LENIN’S definition of a revolutionary situation was one in which the ruling class could not rule in the old way, and was riven with crises and scandals of all kinds, and where the working class could not live in the way that it had become accustomed to, and was not prepared to put up with the changes that the ruling classes wished to impose on it to maintain a bankrupt system.
This could well be a description of the state of affairs in the UK today.
The party of the ruling class, the Tory party, has not won a general election since 1992, and has been virtually drive out of Scotland and Wales. British capitalism no longer has the power and resources to even maintain its one capitalist union, the UK, and had to call in Gordon Brown to rescue it in the closing stages of the Scottish referendum.
The economic and political power of British imperialism is disintegrating while its political leadership continues to have all of the arrogance of the public schools and little else.

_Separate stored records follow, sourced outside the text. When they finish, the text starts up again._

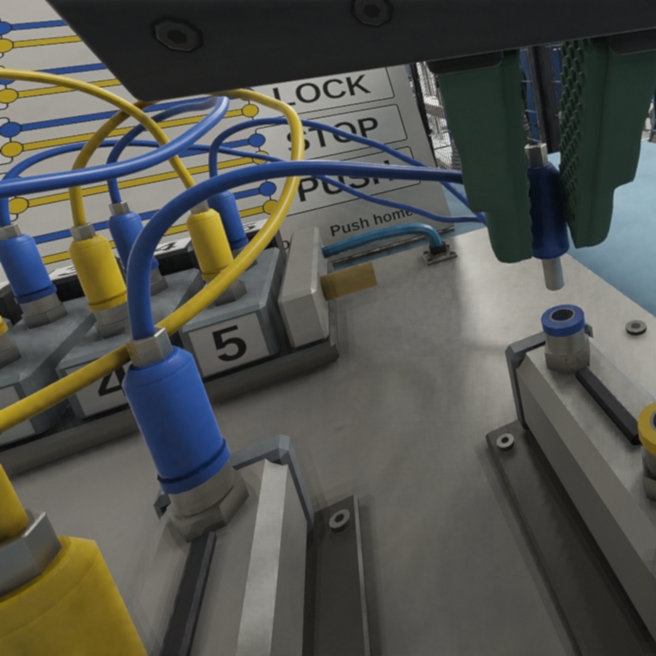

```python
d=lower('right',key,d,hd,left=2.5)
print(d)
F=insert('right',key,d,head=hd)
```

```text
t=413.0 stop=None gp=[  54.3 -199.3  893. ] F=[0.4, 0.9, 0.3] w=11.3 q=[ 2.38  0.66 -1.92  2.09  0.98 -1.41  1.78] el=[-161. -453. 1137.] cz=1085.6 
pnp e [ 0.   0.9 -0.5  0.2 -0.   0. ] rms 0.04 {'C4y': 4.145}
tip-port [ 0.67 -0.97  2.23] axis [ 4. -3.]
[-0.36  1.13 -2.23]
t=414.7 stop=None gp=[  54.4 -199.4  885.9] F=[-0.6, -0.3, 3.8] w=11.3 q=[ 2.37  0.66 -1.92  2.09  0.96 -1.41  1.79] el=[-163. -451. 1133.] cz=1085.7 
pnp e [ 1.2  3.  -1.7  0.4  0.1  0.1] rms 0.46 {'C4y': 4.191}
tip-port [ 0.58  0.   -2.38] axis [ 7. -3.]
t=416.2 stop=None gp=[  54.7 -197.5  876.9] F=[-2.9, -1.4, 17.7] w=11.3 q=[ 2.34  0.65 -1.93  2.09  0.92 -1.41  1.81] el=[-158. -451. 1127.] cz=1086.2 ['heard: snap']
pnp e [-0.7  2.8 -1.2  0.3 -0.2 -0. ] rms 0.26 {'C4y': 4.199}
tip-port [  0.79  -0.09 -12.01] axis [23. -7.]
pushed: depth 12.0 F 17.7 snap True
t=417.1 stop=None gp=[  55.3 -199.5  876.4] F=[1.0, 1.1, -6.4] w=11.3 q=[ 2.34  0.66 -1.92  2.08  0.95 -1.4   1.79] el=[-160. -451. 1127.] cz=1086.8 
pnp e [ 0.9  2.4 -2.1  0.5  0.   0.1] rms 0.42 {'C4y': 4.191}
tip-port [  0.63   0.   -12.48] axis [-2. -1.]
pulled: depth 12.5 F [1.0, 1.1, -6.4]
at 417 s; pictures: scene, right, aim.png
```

In 2008 the bankers and the bosses crashed the capitalist system, and ever since then the workers have been made to pay, with their jobs, wages, their NHS and their lives to keep bankrupt capitalism going.
However, the trauma and the suffering has only just begun. Now the ruling Tory party wants to press ahead with £50bn plus of savage austerity cuts, and a programme that everybody knows includes privatising the NHS, and making the right to strike illegal.

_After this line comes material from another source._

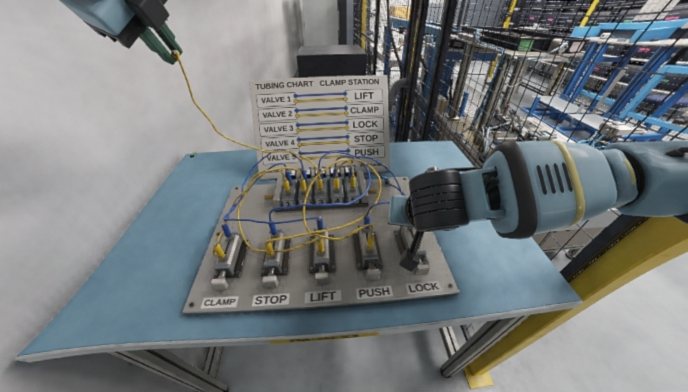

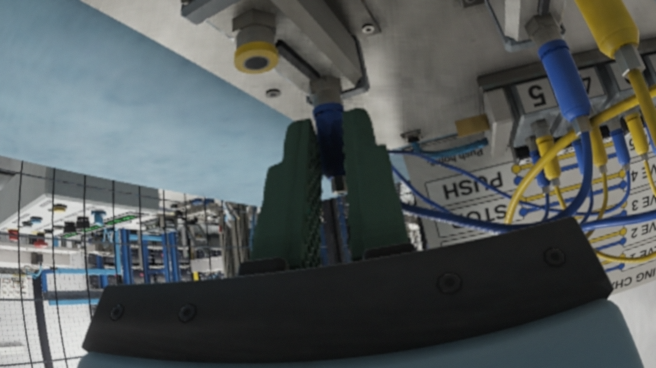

This prospect is absolutely unacceptable to the working class and its response will be revolutionary through and through, of that there is no doubt.
The Tories are meanwhile building up their state apparatus for an attack on the working class, with masses of draconian powers to arrest, detain and imprison to meet this crisis situation and to suppress the working class and all revolutionary resistance to austerity.

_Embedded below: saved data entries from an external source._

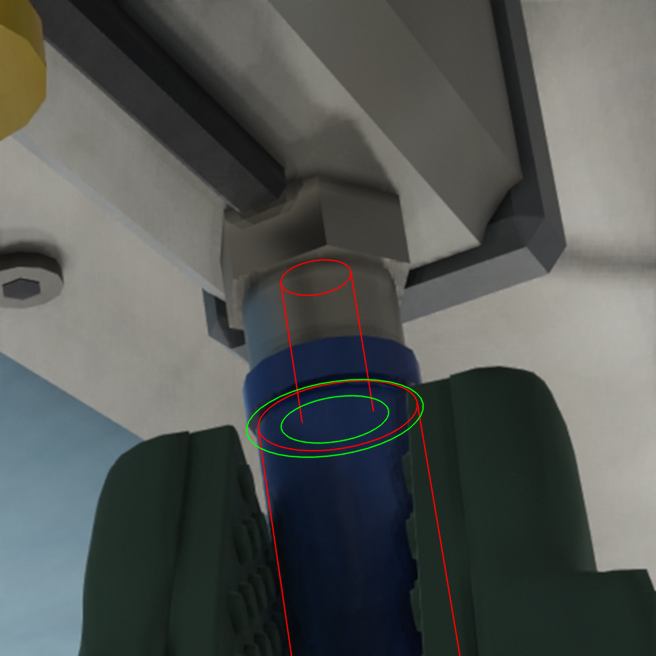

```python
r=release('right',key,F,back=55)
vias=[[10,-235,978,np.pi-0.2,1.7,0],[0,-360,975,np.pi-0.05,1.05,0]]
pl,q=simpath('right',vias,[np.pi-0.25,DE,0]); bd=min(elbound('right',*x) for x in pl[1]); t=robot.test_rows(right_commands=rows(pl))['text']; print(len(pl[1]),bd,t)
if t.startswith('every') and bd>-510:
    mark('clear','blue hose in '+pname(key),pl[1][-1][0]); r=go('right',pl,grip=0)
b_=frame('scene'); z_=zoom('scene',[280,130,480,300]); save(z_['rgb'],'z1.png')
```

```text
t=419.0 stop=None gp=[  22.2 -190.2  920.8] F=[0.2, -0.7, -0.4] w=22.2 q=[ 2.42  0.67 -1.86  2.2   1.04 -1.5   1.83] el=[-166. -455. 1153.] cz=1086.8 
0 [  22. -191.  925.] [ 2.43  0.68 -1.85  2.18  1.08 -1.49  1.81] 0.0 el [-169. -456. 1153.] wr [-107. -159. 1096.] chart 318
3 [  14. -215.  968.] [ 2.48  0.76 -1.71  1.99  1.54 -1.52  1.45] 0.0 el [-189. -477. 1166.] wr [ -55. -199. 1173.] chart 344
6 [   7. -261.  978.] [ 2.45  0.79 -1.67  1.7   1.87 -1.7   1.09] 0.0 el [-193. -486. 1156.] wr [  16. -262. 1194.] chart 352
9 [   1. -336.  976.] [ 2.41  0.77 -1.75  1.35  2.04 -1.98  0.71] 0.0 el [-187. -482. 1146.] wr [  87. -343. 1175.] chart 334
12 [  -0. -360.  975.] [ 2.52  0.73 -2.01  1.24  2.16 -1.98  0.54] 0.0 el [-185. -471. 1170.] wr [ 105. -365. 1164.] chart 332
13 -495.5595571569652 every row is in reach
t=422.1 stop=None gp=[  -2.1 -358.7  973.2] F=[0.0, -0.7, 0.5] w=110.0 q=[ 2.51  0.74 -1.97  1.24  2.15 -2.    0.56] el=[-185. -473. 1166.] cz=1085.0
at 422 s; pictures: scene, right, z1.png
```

We saw the beginning of that revolutionary resistance in Scotland in the referendum ballot where the traditional nationalists did not vote in their majority for independence but the working class and youth of Glasgow and Dundee voted for a complete break with the Tories and their UK.
The nationalist leaders are donkeys leading lions. They are still Scottish Tories, temporarily in a pseudo- socialist disguise, and preparing to sell themselves to the highest bidder in the Westminster parliament.
The Tories, gripped by an enormous crisis of their system, have already conceded that they will not win a majority. Their tactic is to attack the SNP, so that if Labour has the bigger party, with the aid of a shares crash they will be able to force Labour into a National Government that will see PM Miliband and Deputy Cameron go forward arm-in-arm with a joint austerity programme!
This is the plan that the Tories have been reduced to by the severity of the capitalist crisis and the weakness of the UK ruling class.
There is no doubt that under the pressure of a shares crash and banking disaster tremors Labour even if it has an overall majority can be forced into a national government to save capitalism.
The WRP is standing seven candidates in this election with the message that the working class must get ready for a general strike to defend its jobs, wages and basic rights.
A majority Labour government that carries on with austerity and hospital closures must be brought down by a general strike and an uprising of the masses and replaced with a workers government and socialism.
Any attempt to form a Labour-Tory national government to save capitalism must be met with the same revolutionary tactic.
The working class is not going to be forced back to the days of the hungry 30s.
British capitalism has had its back broken by the crisis of capitalism. It must be brought down and replaced with a planned socialist economy.
The British crisis is part of the world crisis of capitalism, that’s spread from Athens, Berlin, Paris, Washington and Tokyo.
The working class of the world has a historic task to carry out. It must replace bankrupt world capitalism with the establishment of a world socialist republic where planned production to satisfy human needs will be the norm.